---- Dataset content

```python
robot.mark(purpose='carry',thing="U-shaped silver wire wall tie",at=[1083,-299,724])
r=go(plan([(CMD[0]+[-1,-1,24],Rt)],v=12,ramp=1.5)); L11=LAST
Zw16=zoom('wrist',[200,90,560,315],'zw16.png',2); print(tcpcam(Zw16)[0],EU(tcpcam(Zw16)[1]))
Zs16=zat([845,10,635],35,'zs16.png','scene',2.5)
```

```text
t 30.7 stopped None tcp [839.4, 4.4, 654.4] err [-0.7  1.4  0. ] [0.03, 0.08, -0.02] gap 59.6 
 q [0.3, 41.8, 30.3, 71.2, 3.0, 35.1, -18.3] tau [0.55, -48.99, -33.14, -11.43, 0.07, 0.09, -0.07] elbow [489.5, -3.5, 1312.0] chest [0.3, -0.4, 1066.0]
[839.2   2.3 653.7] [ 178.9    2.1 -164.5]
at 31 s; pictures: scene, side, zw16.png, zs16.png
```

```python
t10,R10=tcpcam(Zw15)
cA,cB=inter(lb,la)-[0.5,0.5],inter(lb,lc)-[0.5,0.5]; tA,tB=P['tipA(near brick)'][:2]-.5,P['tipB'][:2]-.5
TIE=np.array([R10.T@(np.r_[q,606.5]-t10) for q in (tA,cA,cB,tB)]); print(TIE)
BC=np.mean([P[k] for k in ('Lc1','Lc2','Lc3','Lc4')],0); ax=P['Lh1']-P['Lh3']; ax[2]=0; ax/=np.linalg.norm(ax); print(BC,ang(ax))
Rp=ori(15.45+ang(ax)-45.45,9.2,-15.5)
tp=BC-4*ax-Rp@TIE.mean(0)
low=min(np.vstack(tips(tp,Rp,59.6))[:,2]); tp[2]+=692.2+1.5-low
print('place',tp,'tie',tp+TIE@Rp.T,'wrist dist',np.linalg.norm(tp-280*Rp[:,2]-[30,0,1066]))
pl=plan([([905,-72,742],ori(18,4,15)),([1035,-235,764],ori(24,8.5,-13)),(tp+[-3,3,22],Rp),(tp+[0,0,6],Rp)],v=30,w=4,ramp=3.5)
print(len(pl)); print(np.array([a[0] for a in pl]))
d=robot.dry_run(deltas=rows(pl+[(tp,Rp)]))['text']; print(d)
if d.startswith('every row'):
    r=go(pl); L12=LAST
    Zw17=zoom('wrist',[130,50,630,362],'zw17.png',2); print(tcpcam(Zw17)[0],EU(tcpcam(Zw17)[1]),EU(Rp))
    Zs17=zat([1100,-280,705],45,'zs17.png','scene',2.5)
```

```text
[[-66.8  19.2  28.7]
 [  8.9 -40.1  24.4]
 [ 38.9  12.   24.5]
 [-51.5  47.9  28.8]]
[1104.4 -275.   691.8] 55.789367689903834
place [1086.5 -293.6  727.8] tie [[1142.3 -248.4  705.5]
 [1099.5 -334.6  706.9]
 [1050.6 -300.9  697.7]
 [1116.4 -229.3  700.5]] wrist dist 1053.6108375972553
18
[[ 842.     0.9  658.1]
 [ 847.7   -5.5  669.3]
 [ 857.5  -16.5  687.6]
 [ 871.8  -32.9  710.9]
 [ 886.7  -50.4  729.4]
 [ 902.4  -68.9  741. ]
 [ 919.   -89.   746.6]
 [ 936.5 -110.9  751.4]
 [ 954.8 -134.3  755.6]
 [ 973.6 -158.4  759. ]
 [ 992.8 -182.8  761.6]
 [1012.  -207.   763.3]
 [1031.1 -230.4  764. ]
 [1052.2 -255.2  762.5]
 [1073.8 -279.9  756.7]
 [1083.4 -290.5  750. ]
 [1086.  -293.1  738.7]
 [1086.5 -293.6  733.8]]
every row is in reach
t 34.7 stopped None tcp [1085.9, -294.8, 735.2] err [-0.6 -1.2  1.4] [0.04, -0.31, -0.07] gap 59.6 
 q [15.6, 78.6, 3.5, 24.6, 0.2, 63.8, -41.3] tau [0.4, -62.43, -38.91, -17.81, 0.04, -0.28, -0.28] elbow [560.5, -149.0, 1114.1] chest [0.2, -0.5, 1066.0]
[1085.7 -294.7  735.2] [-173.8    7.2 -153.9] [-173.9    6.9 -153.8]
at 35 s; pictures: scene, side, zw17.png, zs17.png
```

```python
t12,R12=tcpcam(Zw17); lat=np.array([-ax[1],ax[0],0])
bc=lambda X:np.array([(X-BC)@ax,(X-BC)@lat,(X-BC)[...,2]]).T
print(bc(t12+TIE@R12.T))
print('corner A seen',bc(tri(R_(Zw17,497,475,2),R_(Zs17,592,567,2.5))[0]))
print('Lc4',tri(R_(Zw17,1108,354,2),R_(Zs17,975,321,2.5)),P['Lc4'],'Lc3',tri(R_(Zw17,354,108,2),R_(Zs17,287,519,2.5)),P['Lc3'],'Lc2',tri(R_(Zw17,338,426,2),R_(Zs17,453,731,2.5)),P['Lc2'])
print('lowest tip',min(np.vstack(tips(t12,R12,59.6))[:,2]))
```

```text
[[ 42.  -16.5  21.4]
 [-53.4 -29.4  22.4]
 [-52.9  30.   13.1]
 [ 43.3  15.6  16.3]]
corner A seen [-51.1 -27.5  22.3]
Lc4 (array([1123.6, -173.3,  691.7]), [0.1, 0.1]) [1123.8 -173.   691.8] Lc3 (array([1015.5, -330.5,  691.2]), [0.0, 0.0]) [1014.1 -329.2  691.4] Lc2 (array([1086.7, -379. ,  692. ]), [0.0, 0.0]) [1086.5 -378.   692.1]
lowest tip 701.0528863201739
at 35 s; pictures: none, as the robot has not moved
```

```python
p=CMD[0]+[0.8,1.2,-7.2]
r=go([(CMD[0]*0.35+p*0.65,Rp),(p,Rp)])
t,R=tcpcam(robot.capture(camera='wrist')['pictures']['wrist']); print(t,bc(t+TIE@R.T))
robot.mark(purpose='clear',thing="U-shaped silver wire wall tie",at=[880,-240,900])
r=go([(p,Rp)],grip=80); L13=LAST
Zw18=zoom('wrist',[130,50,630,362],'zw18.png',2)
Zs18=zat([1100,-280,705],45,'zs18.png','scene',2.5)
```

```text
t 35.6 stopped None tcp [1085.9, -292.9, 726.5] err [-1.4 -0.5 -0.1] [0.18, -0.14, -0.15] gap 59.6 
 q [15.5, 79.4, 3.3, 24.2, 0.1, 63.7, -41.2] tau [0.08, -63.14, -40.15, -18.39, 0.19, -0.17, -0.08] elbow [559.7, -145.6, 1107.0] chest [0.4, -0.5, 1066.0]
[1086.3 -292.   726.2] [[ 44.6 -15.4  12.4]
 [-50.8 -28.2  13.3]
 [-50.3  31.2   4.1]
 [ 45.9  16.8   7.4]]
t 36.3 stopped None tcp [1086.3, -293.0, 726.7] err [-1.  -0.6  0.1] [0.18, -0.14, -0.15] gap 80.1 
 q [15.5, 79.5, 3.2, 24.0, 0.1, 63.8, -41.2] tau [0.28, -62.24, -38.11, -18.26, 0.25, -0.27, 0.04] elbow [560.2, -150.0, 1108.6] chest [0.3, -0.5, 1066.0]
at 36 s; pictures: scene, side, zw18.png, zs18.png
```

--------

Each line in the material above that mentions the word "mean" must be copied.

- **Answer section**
BC=np.mean([P[k] for k in ('Lc1','Lc2','Lc3','Lc4')],0); ax=P['Lh1']-P['Lh3']; ax[2]=0; ax/=np.linalg.norm(ax); print(BC,ang(ax))
tp=BC-4*ax-Rp@TIE.mean(0)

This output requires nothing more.